Data-driven model reduction for stochastic Burgers equations

TL;DR

This paper develops efficient data-driven closure models for 1D stochastic Burgers equations using statistical learning, enabling significant space-time reduction while accurately capturing key statistical properties.

Contribution

It introduces nonlinear autoregression models trained from data to effectively reduce the stochastic Burgers equations in space and time.

Findings

NAR models accurately reproduce energy spectra and invariant densities.

Space reduction is unlimited with NAR models using two Fourier modes.

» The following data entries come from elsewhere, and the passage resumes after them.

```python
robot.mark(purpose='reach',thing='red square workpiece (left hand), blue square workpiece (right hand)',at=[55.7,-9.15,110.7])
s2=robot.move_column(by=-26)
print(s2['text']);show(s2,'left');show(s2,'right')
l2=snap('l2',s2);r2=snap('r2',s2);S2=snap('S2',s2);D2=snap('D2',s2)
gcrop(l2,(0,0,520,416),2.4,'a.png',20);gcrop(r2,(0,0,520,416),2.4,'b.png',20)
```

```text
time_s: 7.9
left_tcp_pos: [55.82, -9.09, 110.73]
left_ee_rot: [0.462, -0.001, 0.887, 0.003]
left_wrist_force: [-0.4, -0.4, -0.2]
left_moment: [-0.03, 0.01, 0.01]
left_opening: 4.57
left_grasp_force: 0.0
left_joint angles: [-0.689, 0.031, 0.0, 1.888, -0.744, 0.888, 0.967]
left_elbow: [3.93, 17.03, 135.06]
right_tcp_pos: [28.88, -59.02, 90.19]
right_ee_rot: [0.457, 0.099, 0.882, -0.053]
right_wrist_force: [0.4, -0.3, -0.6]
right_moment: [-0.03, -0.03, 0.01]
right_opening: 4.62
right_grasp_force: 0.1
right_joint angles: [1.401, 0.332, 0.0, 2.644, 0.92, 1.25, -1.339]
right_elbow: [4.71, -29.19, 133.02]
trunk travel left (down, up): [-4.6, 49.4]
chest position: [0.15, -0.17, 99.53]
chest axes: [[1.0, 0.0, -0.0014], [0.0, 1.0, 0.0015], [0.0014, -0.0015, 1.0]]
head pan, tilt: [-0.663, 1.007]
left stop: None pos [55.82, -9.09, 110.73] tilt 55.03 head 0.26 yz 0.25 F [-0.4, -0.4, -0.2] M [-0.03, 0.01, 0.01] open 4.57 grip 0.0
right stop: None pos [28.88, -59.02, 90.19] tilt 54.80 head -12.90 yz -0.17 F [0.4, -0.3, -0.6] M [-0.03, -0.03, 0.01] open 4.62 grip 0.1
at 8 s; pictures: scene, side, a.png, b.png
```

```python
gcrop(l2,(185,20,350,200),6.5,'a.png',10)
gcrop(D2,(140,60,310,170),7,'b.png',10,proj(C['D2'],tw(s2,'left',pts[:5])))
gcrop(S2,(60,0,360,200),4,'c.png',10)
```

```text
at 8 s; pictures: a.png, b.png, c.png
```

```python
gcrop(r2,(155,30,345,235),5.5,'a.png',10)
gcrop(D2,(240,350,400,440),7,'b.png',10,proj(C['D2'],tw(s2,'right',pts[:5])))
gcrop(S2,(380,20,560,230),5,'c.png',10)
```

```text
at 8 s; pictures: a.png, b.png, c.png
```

Time reduction is limited by stability, with a criterion for optimal reduction.

Abstract

We present a class of efficient parametric closure models for 1D stochastic Burgers equations. Casting it as statistical learning of the flow map, we derive the parametric form by representing the unresolved high wavenumber Fourier modes as functionals of the resolved variables' trajectory. The reduced models are nonlinear autoregression (NAR) time series models, with coefficients estimated from data by least squares. The NAR models can accurately reproduce the energy spectrum, the invariant densities, and the autocorrelations. Taking advantage of the simplicity of the NAR models, we investigate maximal and optimal space-time reduction. Reduction in space dimension is unlimited, and NAR models with two Fourier modes can perform well. The NAR model's stability limits time reduction, with a maximal time step smaller than that of the K-mode Galerkin system. We report a potential criterion for optimal space-time reduction: the NAR models achieve minimal relative error in the energy spectrum at the time step where the K-mode Galerkin system's mean CFL number agrees with the full model's.